Георгий тихо встал и на ватных ногах направился к выходу. Комната и гроб с покойником поплыли у него перед глазами. Атмосфера в помещении вдруг напрочь лишилась кислорода, и ему казалось, что если сию минуту он не вдохнет свежего ветра, то в этом безумном доме еще одним трупом пребудет. В темноте коридора он как слепой котенок тыкался по стенам, силясь отыскать выключатель или запоры двери, все равно что, лишь бы вырваться отсюда побыстрей.

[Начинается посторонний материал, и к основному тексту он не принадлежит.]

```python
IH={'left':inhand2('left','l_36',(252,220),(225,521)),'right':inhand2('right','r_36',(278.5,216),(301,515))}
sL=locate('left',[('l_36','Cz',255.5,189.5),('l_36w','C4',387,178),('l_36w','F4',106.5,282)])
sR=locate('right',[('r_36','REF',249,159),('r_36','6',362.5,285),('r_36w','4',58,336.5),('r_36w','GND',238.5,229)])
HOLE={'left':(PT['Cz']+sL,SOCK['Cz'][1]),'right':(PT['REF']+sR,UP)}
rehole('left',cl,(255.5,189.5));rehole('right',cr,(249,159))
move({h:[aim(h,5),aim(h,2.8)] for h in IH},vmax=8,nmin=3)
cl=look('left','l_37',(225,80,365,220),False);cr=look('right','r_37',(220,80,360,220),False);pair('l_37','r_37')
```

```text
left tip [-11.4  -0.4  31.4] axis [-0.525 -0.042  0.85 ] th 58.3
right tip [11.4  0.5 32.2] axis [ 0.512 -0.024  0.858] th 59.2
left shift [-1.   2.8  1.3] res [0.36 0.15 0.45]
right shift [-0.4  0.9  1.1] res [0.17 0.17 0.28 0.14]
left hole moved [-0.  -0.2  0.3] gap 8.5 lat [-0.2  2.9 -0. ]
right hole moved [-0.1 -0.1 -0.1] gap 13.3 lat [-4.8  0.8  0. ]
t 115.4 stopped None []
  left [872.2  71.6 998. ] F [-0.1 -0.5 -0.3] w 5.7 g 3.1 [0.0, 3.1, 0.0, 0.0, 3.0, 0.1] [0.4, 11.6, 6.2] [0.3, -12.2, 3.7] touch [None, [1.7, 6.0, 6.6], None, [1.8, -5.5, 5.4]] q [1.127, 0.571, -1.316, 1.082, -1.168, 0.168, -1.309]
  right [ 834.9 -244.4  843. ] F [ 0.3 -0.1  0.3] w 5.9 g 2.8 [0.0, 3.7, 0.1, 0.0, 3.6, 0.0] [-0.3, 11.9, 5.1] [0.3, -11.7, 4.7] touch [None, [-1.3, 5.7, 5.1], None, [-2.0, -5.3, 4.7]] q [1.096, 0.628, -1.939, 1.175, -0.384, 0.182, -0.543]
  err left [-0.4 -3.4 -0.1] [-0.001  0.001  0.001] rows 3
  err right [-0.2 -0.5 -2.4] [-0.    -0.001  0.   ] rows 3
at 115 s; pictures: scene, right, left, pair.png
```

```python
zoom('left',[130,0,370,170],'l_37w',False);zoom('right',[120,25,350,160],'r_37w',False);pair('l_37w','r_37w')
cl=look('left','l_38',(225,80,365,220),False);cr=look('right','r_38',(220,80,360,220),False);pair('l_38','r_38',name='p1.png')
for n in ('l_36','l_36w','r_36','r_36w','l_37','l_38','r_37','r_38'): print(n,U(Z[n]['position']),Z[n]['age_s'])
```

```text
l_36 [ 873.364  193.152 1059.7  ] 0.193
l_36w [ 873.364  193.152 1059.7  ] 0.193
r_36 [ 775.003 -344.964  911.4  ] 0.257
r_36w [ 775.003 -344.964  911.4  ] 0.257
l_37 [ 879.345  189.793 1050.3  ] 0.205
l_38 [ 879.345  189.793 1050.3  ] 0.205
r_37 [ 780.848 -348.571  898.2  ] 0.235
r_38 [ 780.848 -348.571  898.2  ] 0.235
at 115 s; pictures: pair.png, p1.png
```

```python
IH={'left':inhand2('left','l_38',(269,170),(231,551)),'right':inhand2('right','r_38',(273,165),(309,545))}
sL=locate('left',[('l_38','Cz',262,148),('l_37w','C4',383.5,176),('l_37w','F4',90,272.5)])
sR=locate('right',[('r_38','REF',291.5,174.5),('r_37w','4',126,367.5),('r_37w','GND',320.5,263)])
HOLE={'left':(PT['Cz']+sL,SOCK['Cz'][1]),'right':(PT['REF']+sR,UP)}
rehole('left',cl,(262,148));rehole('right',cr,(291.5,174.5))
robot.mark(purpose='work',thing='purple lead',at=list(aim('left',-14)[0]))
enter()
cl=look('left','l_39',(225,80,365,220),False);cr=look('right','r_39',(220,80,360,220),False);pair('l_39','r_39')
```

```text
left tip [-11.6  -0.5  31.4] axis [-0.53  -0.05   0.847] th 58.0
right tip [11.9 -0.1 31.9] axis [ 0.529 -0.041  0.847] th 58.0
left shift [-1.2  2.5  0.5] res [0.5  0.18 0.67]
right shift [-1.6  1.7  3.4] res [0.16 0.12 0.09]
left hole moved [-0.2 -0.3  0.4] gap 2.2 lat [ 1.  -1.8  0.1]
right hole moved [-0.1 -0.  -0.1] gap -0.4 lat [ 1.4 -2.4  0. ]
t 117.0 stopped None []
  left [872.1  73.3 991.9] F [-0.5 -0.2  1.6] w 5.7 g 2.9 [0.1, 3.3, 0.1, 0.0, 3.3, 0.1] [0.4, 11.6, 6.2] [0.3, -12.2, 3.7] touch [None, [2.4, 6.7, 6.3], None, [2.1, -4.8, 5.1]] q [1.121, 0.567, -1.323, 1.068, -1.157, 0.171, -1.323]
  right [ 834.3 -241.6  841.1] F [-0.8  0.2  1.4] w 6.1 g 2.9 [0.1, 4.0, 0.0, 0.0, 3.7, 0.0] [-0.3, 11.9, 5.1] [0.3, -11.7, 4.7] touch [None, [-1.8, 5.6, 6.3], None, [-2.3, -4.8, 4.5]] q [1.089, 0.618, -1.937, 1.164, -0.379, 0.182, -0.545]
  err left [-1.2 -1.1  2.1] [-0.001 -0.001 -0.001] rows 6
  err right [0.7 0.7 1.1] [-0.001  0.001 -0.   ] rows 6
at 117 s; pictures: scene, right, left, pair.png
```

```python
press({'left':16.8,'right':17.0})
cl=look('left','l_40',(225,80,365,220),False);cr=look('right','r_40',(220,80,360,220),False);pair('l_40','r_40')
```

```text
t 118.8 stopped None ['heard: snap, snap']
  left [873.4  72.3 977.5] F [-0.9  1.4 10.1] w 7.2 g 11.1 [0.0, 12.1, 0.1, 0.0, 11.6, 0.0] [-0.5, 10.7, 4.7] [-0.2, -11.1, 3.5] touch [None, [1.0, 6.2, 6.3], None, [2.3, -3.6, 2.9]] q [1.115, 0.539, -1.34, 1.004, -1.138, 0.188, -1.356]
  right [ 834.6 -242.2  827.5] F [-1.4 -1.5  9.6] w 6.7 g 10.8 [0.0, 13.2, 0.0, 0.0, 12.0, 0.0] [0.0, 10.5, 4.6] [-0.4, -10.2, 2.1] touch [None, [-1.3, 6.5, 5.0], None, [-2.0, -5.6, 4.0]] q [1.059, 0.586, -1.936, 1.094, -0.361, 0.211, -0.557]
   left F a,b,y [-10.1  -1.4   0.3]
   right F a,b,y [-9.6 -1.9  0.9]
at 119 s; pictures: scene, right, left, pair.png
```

Ему помогли. Некто гибкий и стремительный, гоня перед собой ударную волну приторно сладких духов, слегка задел его бедром, и зажегся свет. Оказывается, свет был, может, и вовсе не выключался. Георгий сощурился от нестерпимого блеска хрустального бра, висевшего на стене, и увидел перед собой Марго - хозяйку этого сумасшедшего дома, постельную женщину, маленькую, глупую похотливую сучку, с куриными мозгами, любительницу забав, достойных курятника.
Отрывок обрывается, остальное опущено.